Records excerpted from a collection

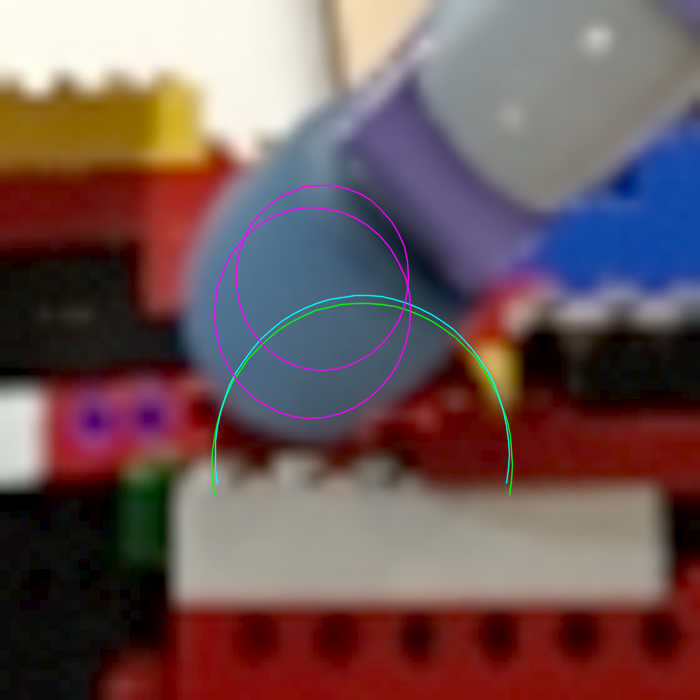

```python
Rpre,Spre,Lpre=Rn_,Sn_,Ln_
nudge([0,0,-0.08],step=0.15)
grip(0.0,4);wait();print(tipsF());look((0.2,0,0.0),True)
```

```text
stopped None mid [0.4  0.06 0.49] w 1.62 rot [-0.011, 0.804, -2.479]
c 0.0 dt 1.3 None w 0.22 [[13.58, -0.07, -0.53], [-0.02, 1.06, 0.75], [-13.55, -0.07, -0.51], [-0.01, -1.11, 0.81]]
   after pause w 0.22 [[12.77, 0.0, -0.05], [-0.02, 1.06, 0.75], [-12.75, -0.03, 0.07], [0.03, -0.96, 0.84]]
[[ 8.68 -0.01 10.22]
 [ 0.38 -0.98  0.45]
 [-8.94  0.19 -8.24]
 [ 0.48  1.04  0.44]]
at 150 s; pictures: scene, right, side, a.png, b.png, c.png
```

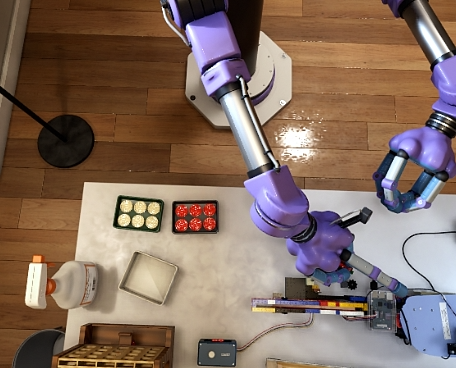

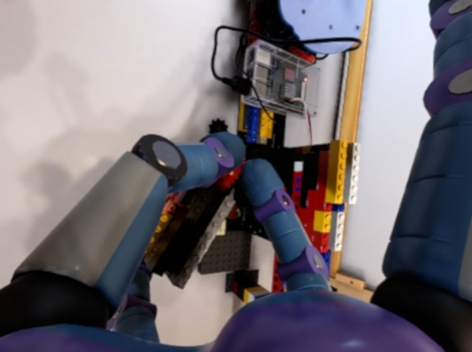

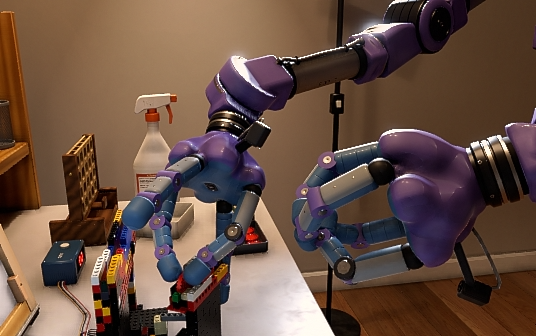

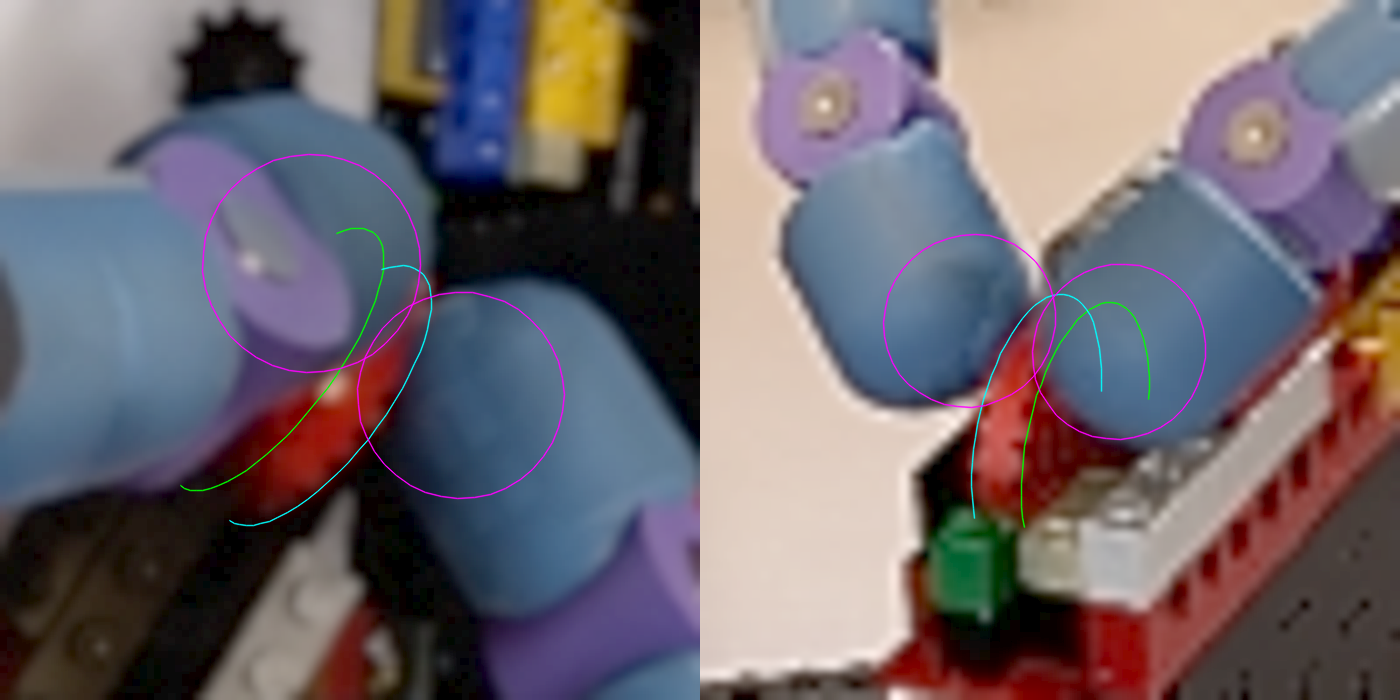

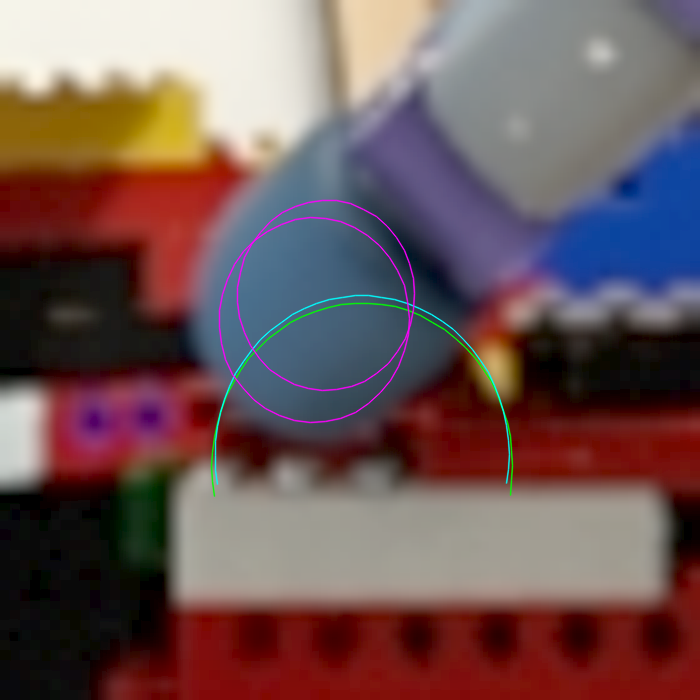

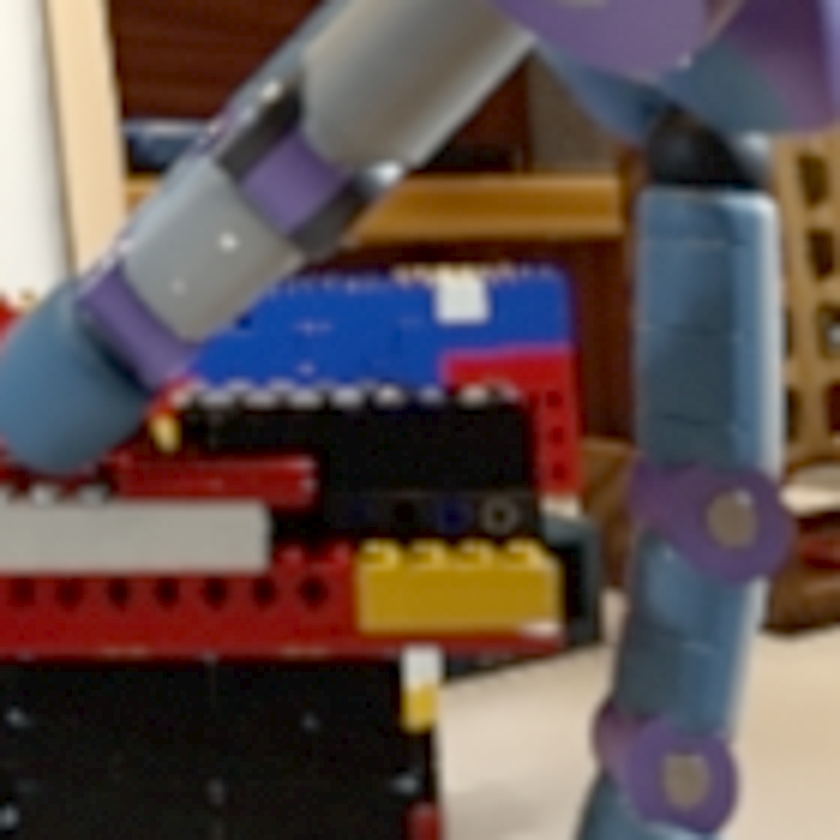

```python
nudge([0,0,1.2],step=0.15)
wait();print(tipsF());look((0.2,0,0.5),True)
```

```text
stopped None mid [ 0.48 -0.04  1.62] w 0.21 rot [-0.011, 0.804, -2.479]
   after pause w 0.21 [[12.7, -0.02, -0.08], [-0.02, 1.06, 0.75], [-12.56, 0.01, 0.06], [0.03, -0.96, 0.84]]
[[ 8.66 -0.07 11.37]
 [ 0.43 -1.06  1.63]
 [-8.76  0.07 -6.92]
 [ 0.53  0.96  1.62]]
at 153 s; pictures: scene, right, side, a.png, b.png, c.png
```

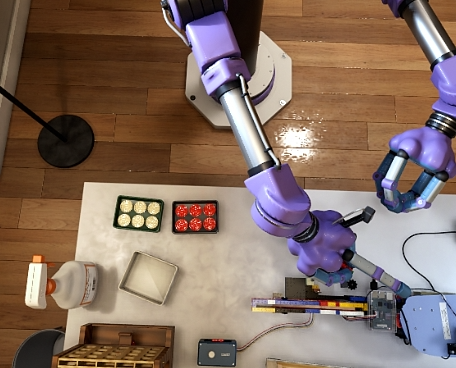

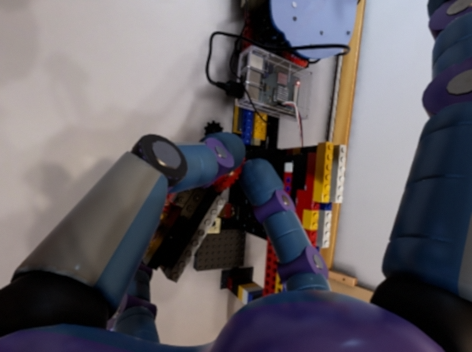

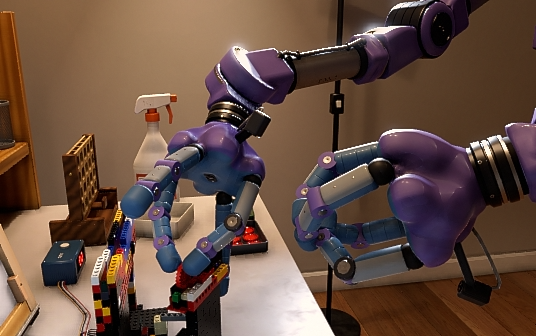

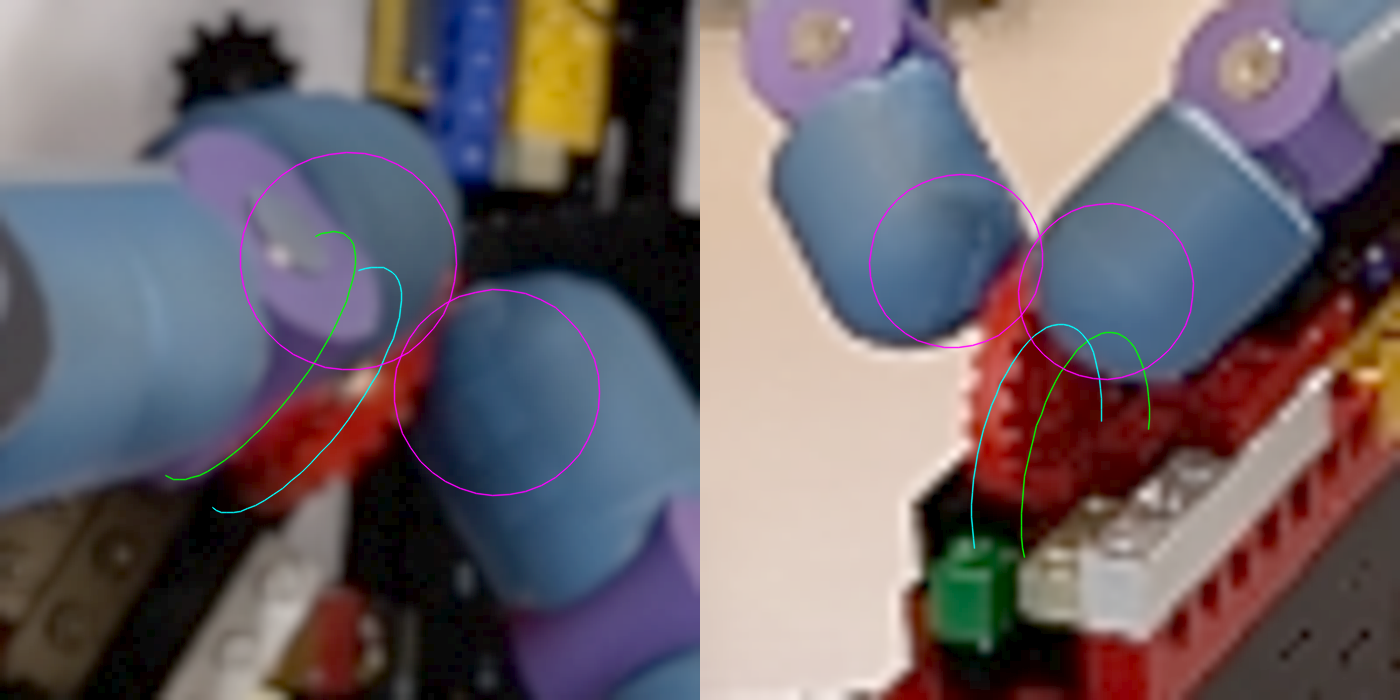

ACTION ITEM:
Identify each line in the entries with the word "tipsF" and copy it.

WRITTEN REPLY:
grip(0.0,4);wait();print(tipsF());look((0.2,0,0.0),True)
wait();print(tipsF());look((0.2,0,0.5),True)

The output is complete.